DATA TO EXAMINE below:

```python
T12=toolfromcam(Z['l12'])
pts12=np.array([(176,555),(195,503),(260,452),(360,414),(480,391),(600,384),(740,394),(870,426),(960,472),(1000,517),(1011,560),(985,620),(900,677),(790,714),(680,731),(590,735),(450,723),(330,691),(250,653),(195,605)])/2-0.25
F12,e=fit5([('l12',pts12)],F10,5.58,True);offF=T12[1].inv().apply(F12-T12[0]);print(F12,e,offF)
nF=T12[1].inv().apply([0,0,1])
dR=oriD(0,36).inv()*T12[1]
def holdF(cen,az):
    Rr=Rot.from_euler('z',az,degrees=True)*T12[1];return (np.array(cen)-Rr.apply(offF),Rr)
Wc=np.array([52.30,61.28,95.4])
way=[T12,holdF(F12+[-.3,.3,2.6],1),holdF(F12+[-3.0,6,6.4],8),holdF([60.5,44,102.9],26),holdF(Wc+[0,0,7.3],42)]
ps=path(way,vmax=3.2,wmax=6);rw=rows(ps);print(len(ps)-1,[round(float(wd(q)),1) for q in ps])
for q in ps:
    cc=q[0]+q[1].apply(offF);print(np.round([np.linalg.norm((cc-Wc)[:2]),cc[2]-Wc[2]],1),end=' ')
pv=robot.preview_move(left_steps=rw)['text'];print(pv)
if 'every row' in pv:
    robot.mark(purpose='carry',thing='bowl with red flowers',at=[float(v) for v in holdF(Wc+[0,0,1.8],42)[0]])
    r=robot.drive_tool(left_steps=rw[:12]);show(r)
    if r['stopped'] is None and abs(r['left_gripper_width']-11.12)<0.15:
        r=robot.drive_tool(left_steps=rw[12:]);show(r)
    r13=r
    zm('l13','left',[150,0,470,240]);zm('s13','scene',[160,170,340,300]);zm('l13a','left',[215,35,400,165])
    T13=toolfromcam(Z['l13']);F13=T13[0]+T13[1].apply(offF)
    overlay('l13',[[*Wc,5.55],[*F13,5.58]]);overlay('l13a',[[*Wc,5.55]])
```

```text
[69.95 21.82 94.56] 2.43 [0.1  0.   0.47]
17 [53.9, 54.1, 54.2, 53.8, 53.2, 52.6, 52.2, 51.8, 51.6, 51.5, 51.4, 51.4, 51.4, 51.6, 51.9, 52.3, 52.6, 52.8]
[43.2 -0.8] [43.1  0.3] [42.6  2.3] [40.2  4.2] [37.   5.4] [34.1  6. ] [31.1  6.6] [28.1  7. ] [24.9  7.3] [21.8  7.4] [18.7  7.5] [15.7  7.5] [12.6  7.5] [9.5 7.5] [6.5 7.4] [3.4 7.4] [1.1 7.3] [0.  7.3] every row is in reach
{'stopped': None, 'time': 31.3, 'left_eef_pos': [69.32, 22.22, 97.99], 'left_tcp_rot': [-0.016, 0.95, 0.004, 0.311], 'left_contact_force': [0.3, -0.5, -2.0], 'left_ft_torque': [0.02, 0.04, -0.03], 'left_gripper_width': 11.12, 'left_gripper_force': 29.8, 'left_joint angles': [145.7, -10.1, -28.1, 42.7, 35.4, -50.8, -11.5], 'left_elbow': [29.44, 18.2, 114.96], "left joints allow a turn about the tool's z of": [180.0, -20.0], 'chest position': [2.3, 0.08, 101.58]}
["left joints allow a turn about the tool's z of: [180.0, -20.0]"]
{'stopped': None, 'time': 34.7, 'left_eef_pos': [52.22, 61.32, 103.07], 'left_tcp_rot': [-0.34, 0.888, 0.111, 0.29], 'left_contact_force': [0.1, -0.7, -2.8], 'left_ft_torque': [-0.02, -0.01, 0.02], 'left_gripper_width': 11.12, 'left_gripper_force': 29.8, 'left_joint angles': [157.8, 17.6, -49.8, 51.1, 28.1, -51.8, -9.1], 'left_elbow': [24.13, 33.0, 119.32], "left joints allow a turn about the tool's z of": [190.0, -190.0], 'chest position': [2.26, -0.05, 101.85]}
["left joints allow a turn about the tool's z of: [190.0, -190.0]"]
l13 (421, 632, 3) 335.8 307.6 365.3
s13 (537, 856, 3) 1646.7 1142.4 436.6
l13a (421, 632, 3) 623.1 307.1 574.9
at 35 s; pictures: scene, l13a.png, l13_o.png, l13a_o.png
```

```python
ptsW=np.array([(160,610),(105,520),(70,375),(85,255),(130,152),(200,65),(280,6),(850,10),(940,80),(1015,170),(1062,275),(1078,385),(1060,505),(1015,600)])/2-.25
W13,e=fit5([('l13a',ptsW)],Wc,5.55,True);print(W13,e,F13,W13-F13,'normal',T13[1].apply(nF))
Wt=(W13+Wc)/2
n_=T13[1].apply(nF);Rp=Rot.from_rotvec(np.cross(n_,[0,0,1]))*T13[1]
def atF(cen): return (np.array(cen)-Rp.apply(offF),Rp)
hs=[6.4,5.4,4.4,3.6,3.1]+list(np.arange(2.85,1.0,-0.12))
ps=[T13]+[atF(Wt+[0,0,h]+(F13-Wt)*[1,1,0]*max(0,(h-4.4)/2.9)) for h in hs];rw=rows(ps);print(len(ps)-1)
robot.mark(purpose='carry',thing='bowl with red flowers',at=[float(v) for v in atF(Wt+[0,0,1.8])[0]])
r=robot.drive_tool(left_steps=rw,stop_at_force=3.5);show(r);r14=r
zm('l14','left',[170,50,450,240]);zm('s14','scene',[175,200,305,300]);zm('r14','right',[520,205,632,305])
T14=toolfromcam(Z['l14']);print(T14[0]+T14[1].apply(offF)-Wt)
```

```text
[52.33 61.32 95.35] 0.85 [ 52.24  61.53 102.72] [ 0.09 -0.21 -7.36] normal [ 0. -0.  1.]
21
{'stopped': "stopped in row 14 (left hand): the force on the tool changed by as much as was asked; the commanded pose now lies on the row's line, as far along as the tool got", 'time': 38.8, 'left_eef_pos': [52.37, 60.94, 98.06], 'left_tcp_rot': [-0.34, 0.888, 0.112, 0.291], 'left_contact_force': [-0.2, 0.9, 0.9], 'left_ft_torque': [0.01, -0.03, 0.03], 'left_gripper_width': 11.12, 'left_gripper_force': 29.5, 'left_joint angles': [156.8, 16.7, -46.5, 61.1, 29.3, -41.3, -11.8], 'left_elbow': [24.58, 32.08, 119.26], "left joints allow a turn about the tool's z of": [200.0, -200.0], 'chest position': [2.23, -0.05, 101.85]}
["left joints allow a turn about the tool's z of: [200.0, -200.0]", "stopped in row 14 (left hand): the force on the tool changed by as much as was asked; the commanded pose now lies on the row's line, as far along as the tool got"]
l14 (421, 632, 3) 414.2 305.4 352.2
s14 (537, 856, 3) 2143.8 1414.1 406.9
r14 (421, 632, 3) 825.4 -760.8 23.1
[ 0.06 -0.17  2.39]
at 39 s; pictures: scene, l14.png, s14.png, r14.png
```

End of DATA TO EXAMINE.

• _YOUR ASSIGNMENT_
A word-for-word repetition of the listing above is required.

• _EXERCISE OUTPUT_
```python
T12=toolfromcam(Z['l12'])
pts12=np.array([(176,555),(195,503),(260,452),(360,414),(480,391),(600,384),(740,394),(870,426),(960,472),(1000,517),(1011,560),(985,620),(900,677),(790,714),(680,731),(590,735),(450,723),(330,691),(250,653),(195,605)])/2-0.25
F12,e=fit5([('l12',pts12)],F10,5.58,True);offF=T12[1].inv().apply(F12-T12[0]);print(F12,e,offF)
nF=T12[1].inv().apply([0,0,1])
dR=oriD(0,36).inv()*T12[1]
def holdF(cen,az):
    Rr=Rot.from_euler('z',az,degrees=True)*T12[1];return (np.array(cen)-Rr.apply(offF),Rr)
Wc=np.array([52.30,61.28,95.4])
way=[T12,holdF(F12+[-.3,.3,2.6],1),holdF(F12+[-3.0,6,6.4],8),holdF([60.5,44,102.9],26),holdF(Wc+[0,0,7.3],42)]
ps=path(way,vmax=3.2,wmax=6);rw=rows(ps);print(len(ps)-1,[round(float(wd(q)),1) for q in ps])
for q in ps:
    cc=q[0]+q[1].apply(offF);print(np.round([np.linalg.norm((cc-Wc)[:2]),cc[2]-Wc[2]],1),end=' ')
pv=robot.preview_move(left_steps=rw)['text'];print(pv)
if 'every row' in pv:
    robot.mark(purpose='carry',thing='bowl with red flowers',at=[float(v) for v in holdF(Wc+[0,0,1.8],42)[0]])
    r=robot.drive_tool(left_steps=rw[:12]);show(r)
    if r['stopped'] is None and abs(r['left_gripper_width']-11.12)<0.15:
        r=robot.drive_tool(left_steps=rw[12:]);show(r)
    r13=r
    zm('l13','left',[150,0,470,240]);zm('s13','scene',[160,170,340,300]);zm('l13a','left',[215,35,400,165])
    T13=toolfromcam(Z['l13']);F13=T13[0]+T13[1].apply(offF)
    overlay('l13',[[*Wc,5.55],[*F13,5.58]]);overlay('l13a',[[*Wc,5.55]])
```

```text
[69.95 21.82 94.56] 2.43 [0.1  0.   0.47]
17 [53.9, 54.1, 54.2, 53.8, 53.2, 52.6, 52.2, 51.8, 51.6, 51.5, 51.4, 51.4, 51.4, 51.6, 51.9, 52.3, 52.6, 52.8]
[43.2 -0.8] [43.1  0.3] [42.6  2.3] [40.2  4.2] [37.   5.4] [34.1  6. ] [31.1  6.6] [28.1  7. ] [24.9  7.3] [21.8  7.4] [18.7  7.5] [15.7  7.5] [12.6  7.5] [9.5 7.5] [6.5 7.4] [3.4 7.4] [1.1 7.3] [0.  7.3] every row is in reach
{'stopped': None, 'time': 31.3, 'left_eef_pos': [69.32, 22.22, 97.99], 'left_tcp_rot': [-0.016, 0.95, 0.004, 0.311], 'left_contact_force': [0.3, -0.5, -2.0], 'left_ft_torque': [0.02, 0.04, -0.03], 'left_gripper_width': 11.12, 'left_gripper_force': 29.8, 'left_joint angles': [145.7, -10.1, -28.1, 42.7, 35.4, -50.8, -11.5], 'left_elbow': [29.44, 18.2, 114.96], "left joints allow a turn about the tool's z of": [180.0, -20.0], 'chest position': [2.3, 0.08, 101.58]}
["left joints allow a turn about the tool's z of: [180.0, -20.0]"]
{'stopped': None, 'time': 34.7, 'left_eef_pos': [52.22, 61.32, 103.07], 'left_tcp_rot': [-0.34, 0.888, 0.111, 0.29], 'left_contact_force': [0.1, -0.7, -2.8], 'left_ft_torque': [-0.02, -0.01, 0.02], 'left_gripper_width': 11.12, 'left_gripper_force': 29.8, 'left_joint angles': [157.8, 17.6, -49.8, 51.1, 28.1, -51.8, -9.1], 'left_elbow': [24.13, 33.0, 119.32], "left joints allow a turn about the tool's z of": [190.0, -190.0], 'chest position': [2.26, -0.05, 101.85]}
["left joints allow a turn about the tool's z of: [190.0, -190.0]"]
l13 (421, 632, 3) 335.8 307.6 365.3
s13 (537, 856, 3) 1646.7 1142.4 436.6
l13a (421, 632, 3) 623.1 307.1 574.9
at 35 s; pictures: scene, l13a.png, l13_o.png, l13a_o.png
```

```python
ptsW=np.array([(160,610),(105,520),(70,375),(85,255),(130,152),(200,65),(280,6),(850,10),(940,80),(1015,170),(1062,275),(1078,385),(1060,505),(1015,600)])/2-.25
W13,e=fit5([('l13a',ptsW)],Wc,5.55,True);print(W13,e,F13,W13-F13,'normal',T13[1].apply(nF))
Wt=(W13+Wc)/2
n_=T13[1].apply(nF);Rp=Rot.from_rotvec(np.cross(n_,[0,0,1]))*T13[1]
def atF(cen): return (np.array(cen)-Rp.apply(offF),Rp)
hs=[6.4,5.4,4.4,3.6,3.1]+list(np.arange(2.85,1.0,-0.12))
ps=[T13]+[atF(Wt+[0,0,h]+(F13-Wt)*[1,1,0]*max(0,(h-4.4)/2.9)) for h in hs];rw=rows(ps);print(len(ps)-1)
robot.mark(purpose='carry',thing='bowl with red flowers',at=[float(v) for v in atF(Wt+[0,0,1.8])[0]])
r=robot.drive_tool(left_steps=rw,stop_at_force=3.5);show(r);r14=r
zm('l14','left',[170,50,450,240]);zm('s14','scene',[175,200,305,300]);zm('r14','right',[520,205,632,305])
T14=toolfromcam(Z['l14']);print(T14[0]+T14[1].apply(offF)-Wt)
```

```text
[52.33 61.32 95.35] 0.85 [ 52.24  61.53 102.72] [ 0.09 -0.21 -7.36] normal [ 0. -0.  1.]
21
{'stopped': "stopped in row 14 (left hand): the force on the tool changed by as much as was asked; the commanded pose now lies on the row's line, as far along as the tool got", 'time': 38.8, 'left_eef_pos': [52.37, 60.94, 98.06], 'left_tcp_rot': [-0.34, 0.888, 0.112, 0.291], 'left_contact_force': [-0.2, 0.9, 0.9], 'left_ft_torque': [0.01, -0.03, 0.03], 'left_gripper_width': 11.12, 'left_gripper_force': 29.5, 'left_joint angles': [156.8, 16.7, -46.5, 61.1, 29.3, -41.3, -11.8], 'left_elbow': [24.58, 32.08, 119.26], "left joints allow a turn about the tool's z of": [200.0, -200.0], 'chest position': [2.23, -0.05, 101.85]}
["left joints allow a turn about the tool's z of: [200.0, -200.0]", "stopped in row 14 (left hand): the force on the tool changed by as much as was asked; the commanded pose now lies on the row's line, as far along as the tool got"]
l14 (421, 632, 3) 414.2 305.4 352.2
s14 (537, 856, 3) 2143.8 1414.1 406.9
r14 (421, 632, 3) 825.4 -760.8 23.1
[ 0.06 -0.17  2.39]
at 39 s; pictures: scene, l14.png, s14.png, r14.png
```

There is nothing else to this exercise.